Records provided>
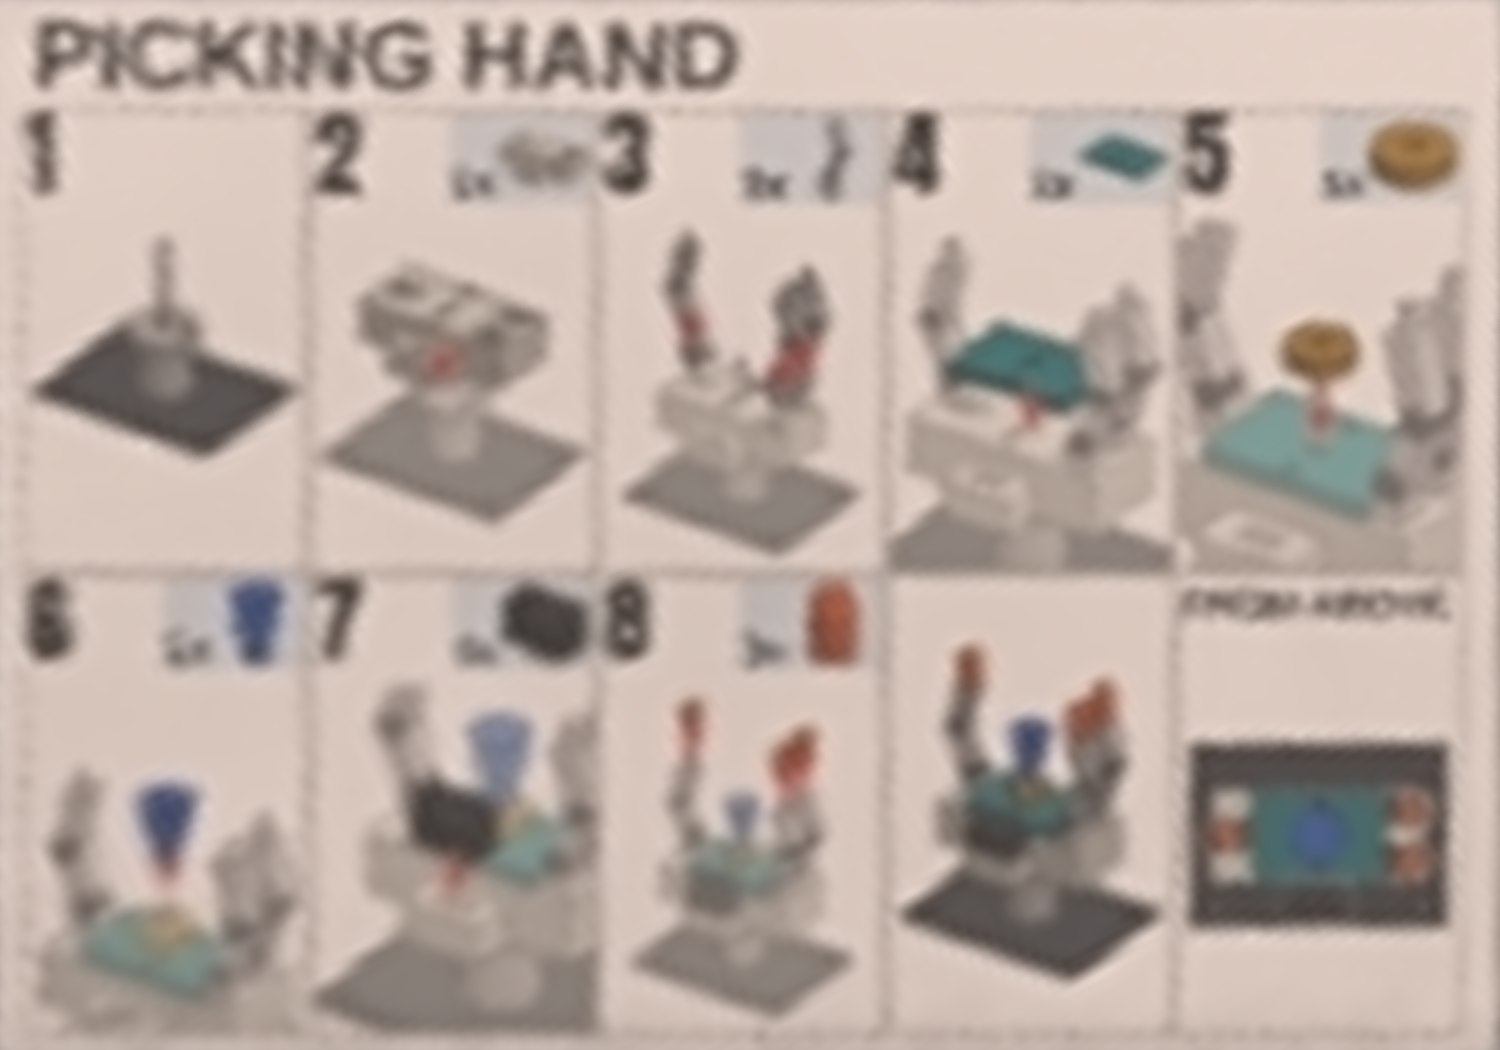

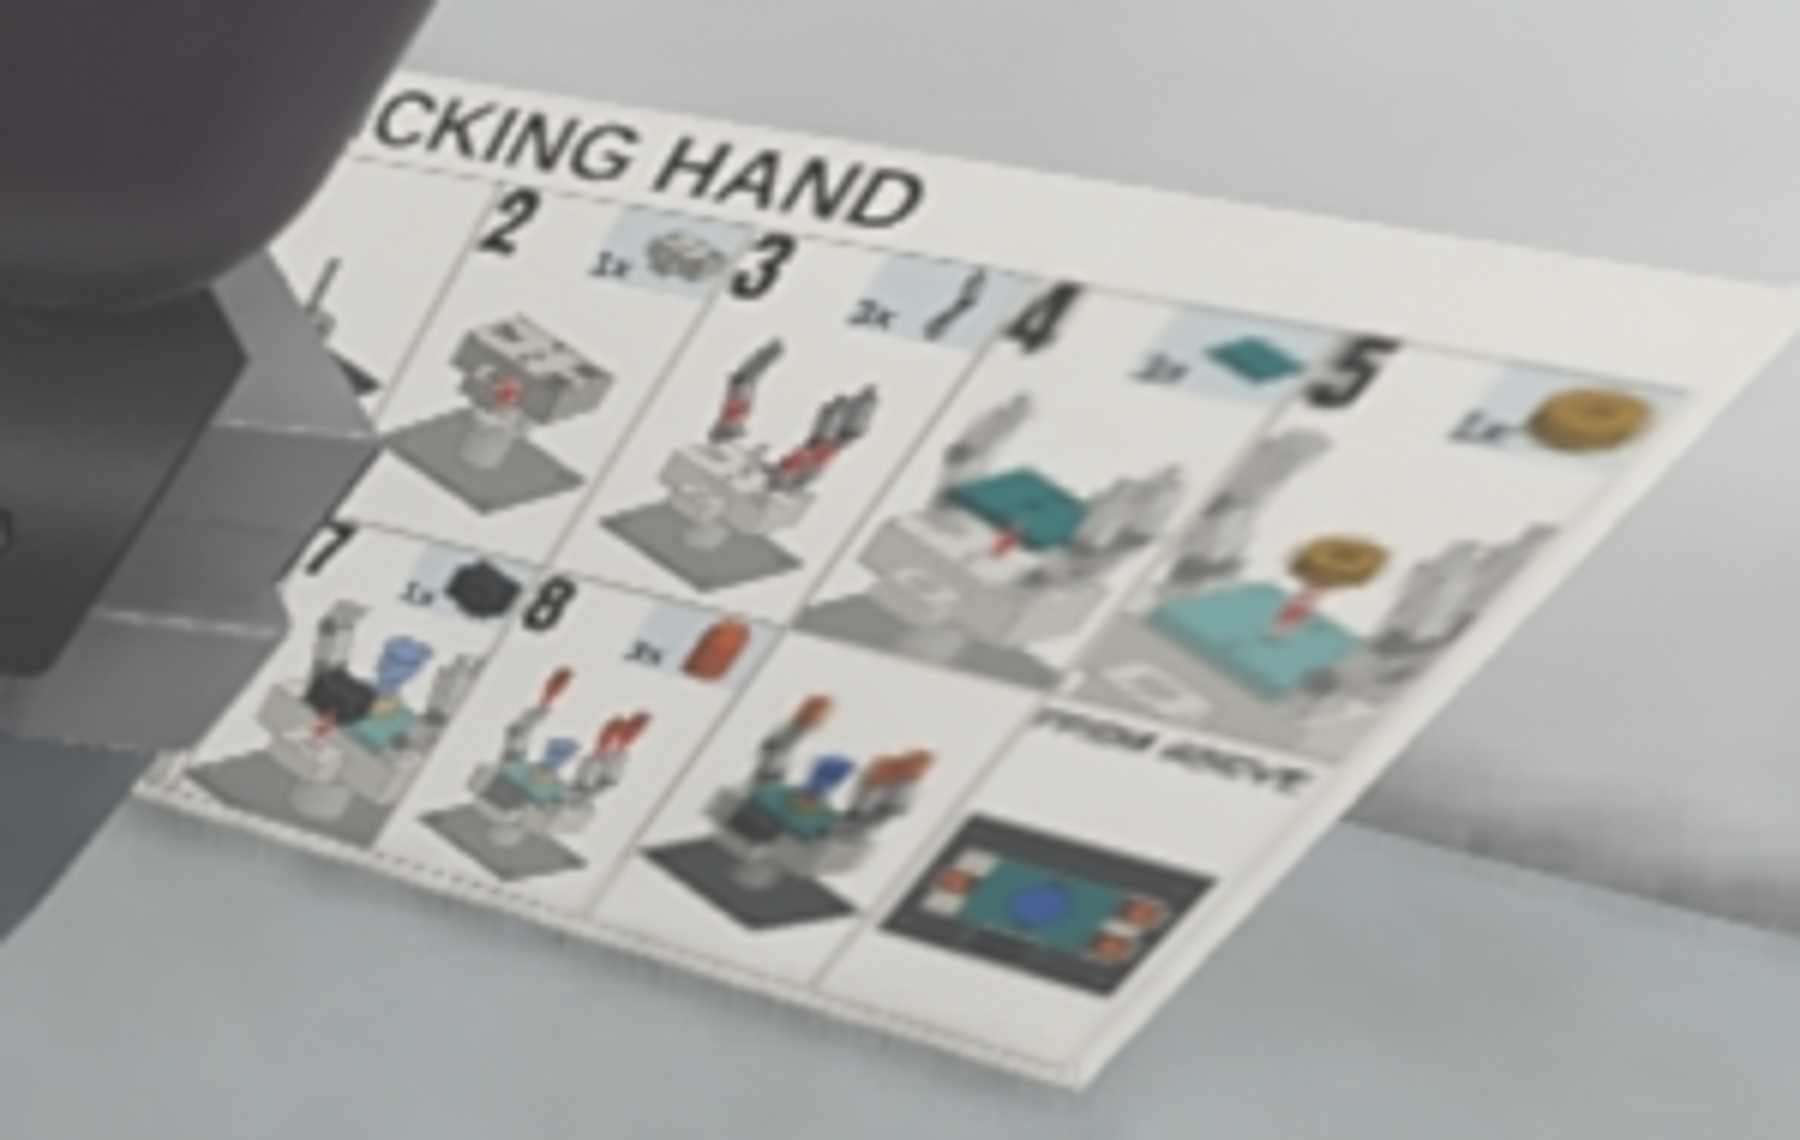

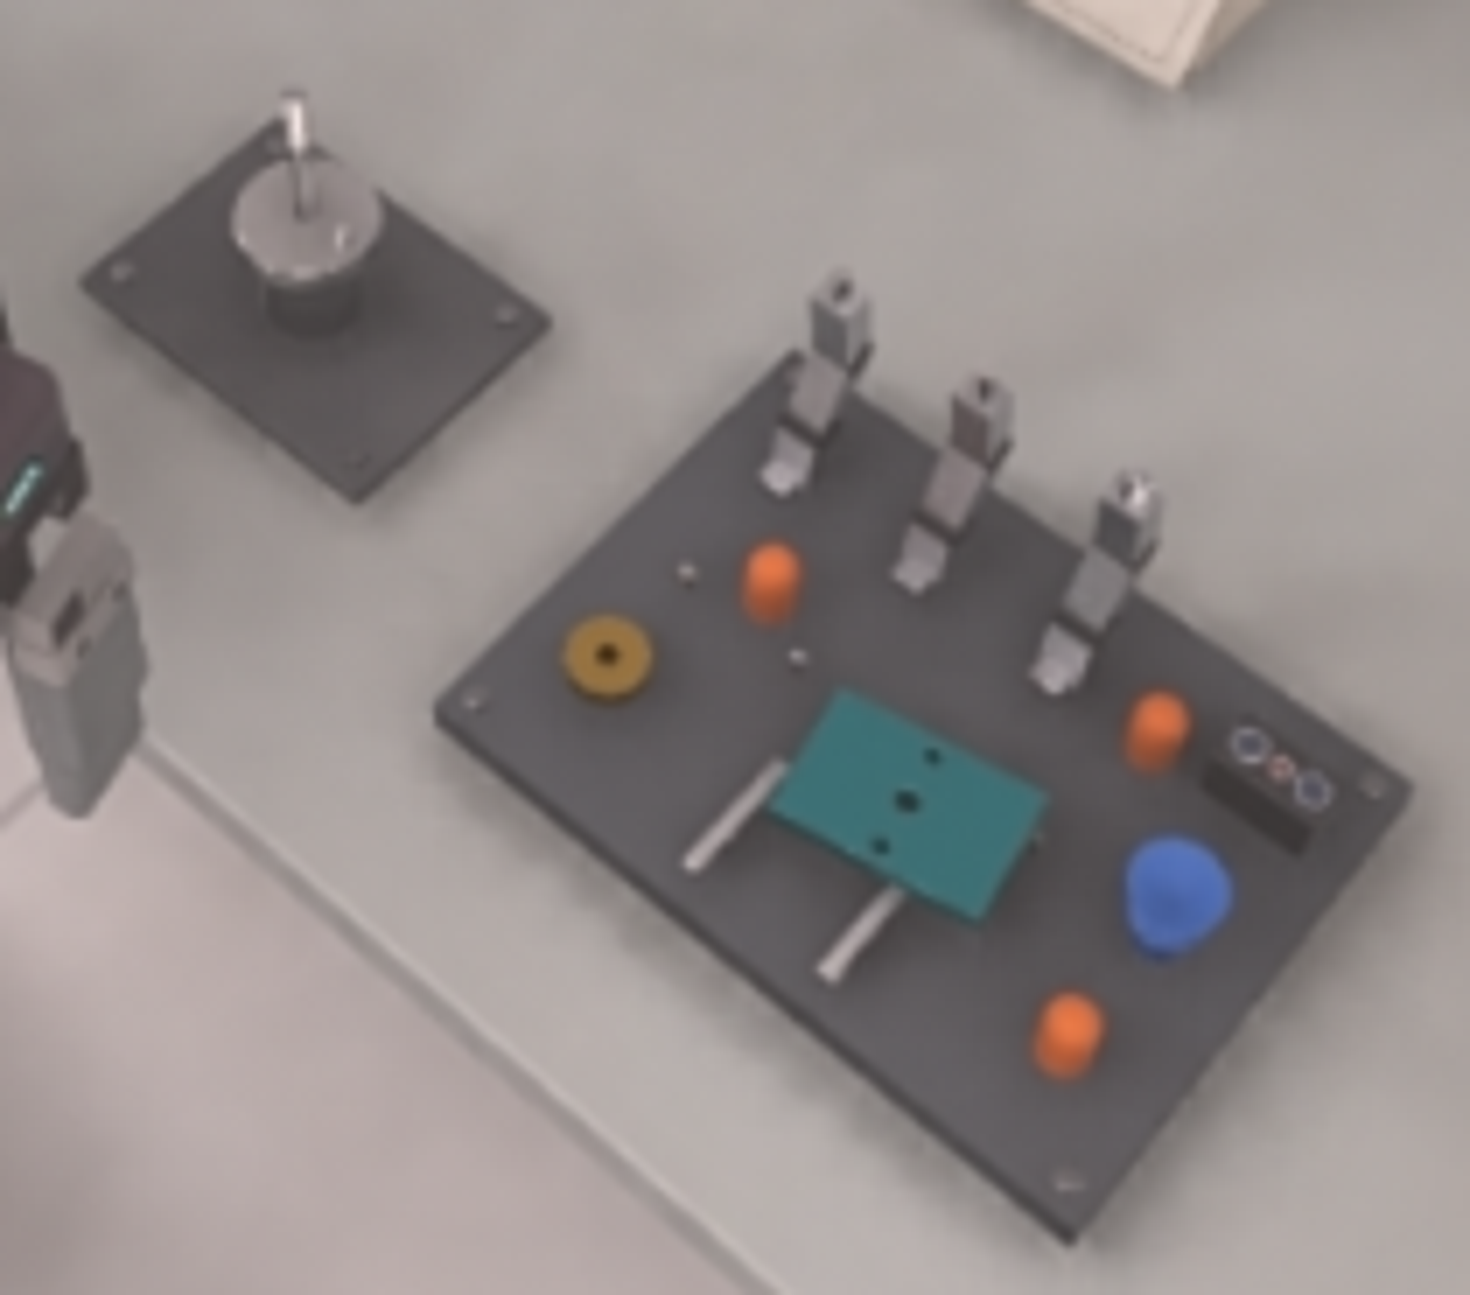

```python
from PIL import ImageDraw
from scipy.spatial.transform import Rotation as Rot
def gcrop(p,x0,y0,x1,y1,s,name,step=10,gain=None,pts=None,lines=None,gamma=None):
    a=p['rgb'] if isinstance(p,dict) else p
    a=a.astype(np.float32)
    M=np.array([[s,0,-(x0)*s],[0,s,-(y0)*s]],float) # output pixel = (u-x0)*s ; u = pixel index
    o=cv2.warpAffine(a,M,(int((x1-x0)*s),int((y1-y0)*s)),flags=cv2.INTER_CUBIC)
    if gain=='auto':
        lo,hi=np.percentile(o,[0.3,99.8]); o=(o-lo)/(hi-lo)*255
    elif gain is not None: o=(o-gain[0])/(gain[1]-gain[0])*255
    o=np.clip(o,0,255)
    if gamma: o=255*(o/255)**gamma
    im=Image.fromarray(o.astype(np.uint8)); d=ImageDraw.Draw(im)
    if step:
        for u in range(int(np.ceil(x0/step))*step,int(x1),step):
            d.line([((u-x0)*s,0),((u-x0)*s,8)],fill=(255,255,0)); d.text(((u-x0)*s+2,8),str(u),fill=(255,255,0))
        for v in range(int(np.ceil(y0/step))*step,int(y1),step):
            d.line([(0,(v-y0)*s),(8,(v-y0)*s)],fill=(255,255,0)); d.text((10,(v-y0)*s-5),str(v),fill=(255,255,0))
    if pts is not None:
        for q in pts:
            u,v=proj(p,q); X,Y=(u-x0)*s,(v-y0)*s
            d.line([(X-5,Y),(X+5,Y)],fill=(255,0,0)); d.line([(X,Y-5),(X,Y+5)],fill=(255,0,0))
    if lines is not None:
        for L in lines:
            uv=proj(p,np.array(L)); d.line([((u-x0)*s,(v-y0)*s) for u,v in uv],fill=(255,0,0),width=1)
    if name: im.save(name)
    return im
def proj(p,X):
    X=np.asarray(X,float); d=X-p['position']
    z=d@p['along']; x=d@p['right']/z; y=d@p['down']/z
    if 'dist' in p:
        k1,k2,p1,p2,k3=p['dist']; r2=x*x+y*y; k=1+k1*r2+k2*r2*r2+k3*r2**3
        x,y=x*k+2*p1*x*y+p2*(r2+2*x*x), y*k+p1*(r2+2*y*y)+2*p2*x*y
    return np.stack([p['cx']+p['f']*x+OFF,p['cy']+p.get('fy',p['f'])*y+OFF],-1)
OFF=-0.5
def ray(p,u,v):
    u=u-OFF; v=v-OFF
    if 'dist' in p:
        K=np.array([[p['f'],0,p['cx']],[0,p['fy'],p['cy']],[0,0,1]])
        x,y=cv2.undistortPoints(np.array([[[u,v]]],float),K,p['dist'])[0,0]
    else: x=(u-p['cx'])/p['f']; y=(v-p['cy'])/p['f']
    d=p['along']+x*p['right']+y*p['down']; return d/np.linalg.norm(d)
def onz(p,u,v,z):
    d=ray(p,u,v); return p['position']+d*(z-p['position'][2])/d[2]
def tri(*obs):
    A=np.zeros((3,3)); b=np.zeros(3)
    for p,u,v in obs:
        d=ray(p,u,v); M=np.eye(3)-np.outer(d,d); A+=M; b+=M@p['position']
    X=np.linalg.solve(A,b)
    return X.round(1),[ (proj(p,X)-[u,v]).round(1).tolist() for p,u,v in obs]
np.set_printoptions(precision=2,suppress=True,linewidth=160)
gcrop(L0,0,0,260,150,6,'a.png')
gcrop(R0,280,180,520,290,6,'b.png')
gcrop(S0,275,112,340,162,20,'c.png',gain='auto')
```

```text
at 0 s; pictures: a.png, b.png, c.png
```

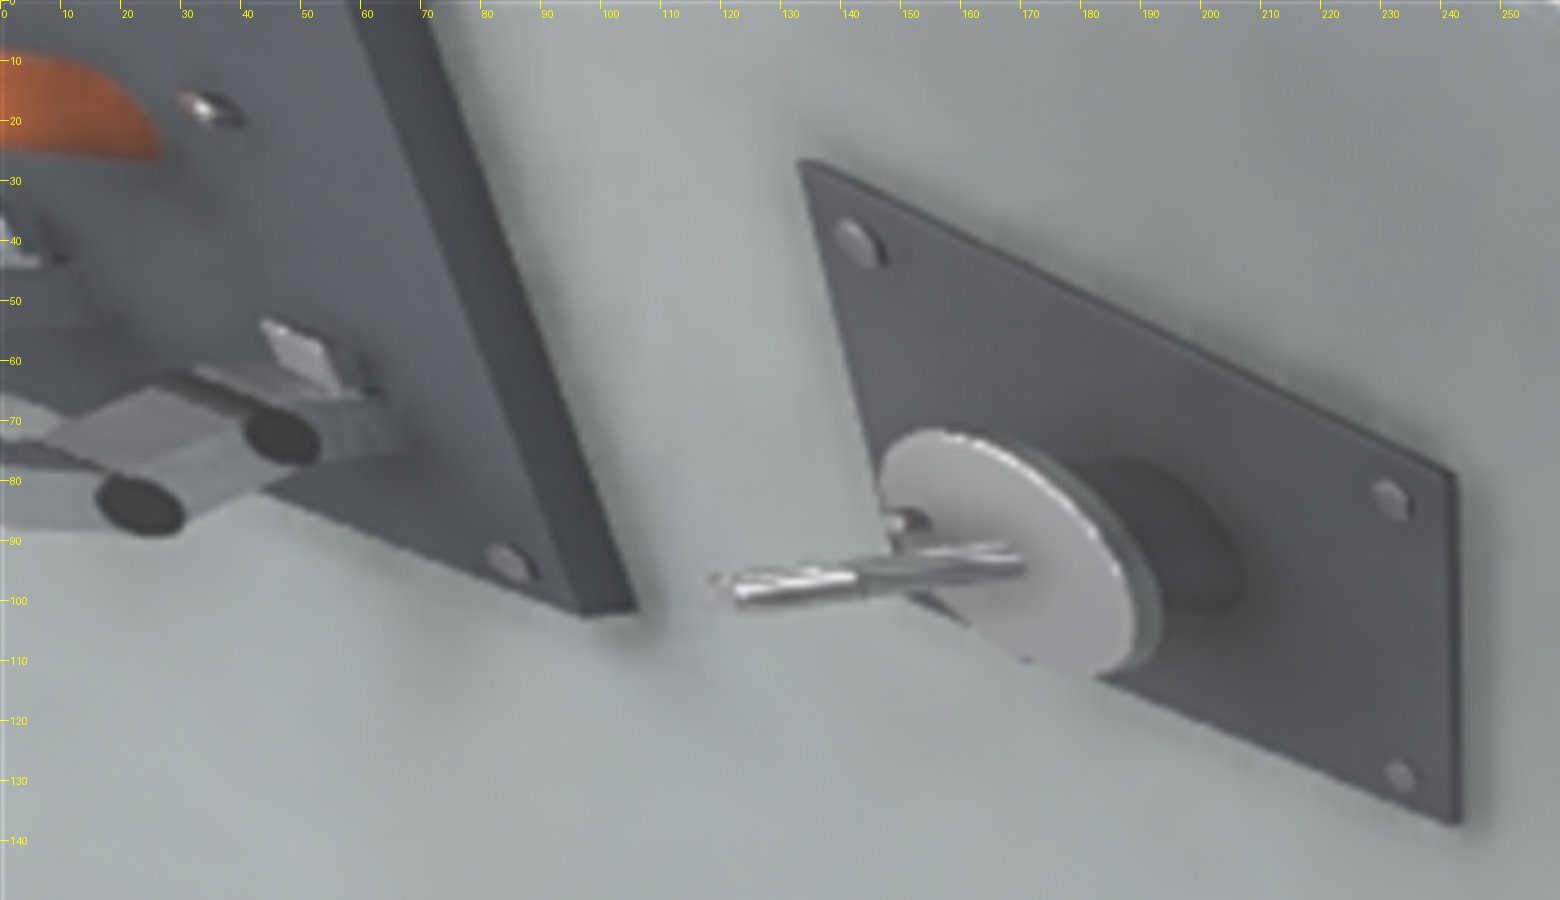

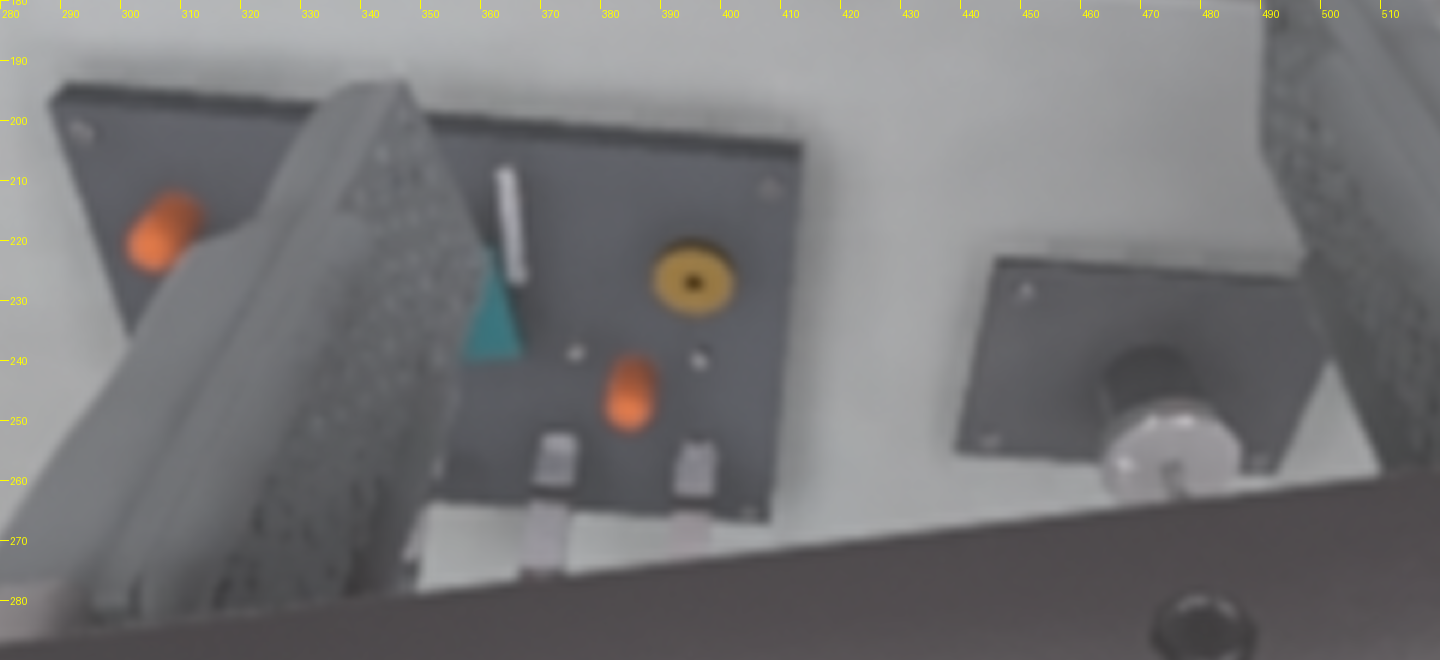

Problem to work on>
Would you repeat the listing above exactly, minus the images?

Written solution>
```python
from PIL import ImageDraw
from scipy.spatial.transform import Rotation as Rot
def gcrop(p,x0,y0,x1,y1,s,name,step=10,gain=None,pts=None,lines=None,gamma=None):
    a=p['rgb'] if isinstance(p,dict) else p
    a=a.astype(np.float32)
    M=np.array([[s,0,-(x0)*s],[0,s,-(y0)*s]],float) # output pixel = (u-x0)*s ; u = pixel index
    o=cv2.warpAffine(a,M,(int((x1-x0)*s),int((y1-y0)*s)),flags=cv2.INTER_CUBIC)
    if gain=='auto':
        lo,hi=np.percentile(o,[0.3,99.8]); o=(o-lo)/(hi-lo)*255
    elif gain is not None: o=(o-gain[0])/(gain[1]-gain[0])*255
    o=np.clip(o,0,255)
    if gamma: o=255*(o/255)**gamma
    im=Image.fromarray(o.astype(np.uint8)); d=ImageDraw.Draw(im)
    if step:
        for u in range(int(np.ceil(x0/step))*step,int(x1),step):
            d.line([((u-x0)*s,0),((u-x0)*s,8)],fill=(255,255,0)); d.text(((u-x0)*s+2,8),str(u),fill=(255,255,0))
        for v in range(int(np.ceil(y0/step))*step,int(y1),step):
            d.line([(0,(v-y0)*s),(8,(v-y0)*s)],fill=(255,255,0)); d.text((10,(v-y0)*s-5),str(v),fill=(255,255,0))
    if pts is not None:
        for q in pts:
            u,v=proj(p,q); X,Y=(u-x0)*s,(v-y0)*s
            d.line([(X-5,Y),(X+5,Y)],fill=(255,0,0)); d.line([(X,Y-5),(X,Y+5)],fill=(255,0,0))
    if lines is not None:
        for L in lines:
            uv=proj(p,np.array(L)); d.line([((u-x0)*s,(v-y0)*s) for u,v in uv],fill=(255,0,0),width=1)
    if name: im.save(name)
    return im
def proj(p,X):
    X=np.asarray(X,float); d=X-p['position']
    z=d@p['along']; x=d@p['right']/z; y=d@p['down']/z
    if 'dist' in p:
        k1,k2,p1,p2,k3=p['dist']; r2=x*x+y*y; k=1+k1*r2+k2*r2*r2+k3*r2**3
        x,y=x*k+2*p1*x*y+p2*(r2+2*x*x), y*k+p1*(r2+2*y*y)+2*p2*x*y
    return np.stack([p['cx']+p['f']*x+OFF,p['cy']+p.get('fy',p['f'])*y+OFF],-1)
OFF=-0.5
def ray(p,u,v):
    u=u-OFF; v=v-OFF
    if 'dist' in p:
        K=np.array([[p['f'],0,p['cx']],[0,p['fy'],p['cy']],[0,0,1]])
        x,y=cv2.undistortPoints(np.array([[[u,v]]],float),K,p['dist'])[0,0]
    else: x=(u-p['cx'])/p['f']; y=(v-p['cy'])/p['f']
    d=p['along']+x*p['right']+y*p['down']; return d/np.linalg.norm(d)
def onz(p,u,v,z):
    d=ray(p,u,v); return p['position']+d*(z-p['position'][2])/d[2]
def tri(*obs):
    A=np.zeros((3,3)); b=np.zeros(3)
    for p,u,v in obs:
        d=ray(p,u,v); M=np.eye(3)-np.outer(d,d); A+=M; b+=M@p['position']
    X=np.linalg.solve(A,b)
    return X.round(1),[ (proj(p,X)-[u,v]).round(1).tolist() for p,u,v in obs]
np.set_printoptions(precision=2,suppress=True,linewidth=160)
gcrop(L0,0,0,260,150,6,'a.png')
gcrop(R0,280,180,520,290,6,'b.png')
gcrop(S0,275,112,340,162,20,'c.png',gain='auto')
```

```text
at 0 s; pictures: a.png, b.png, c.png
```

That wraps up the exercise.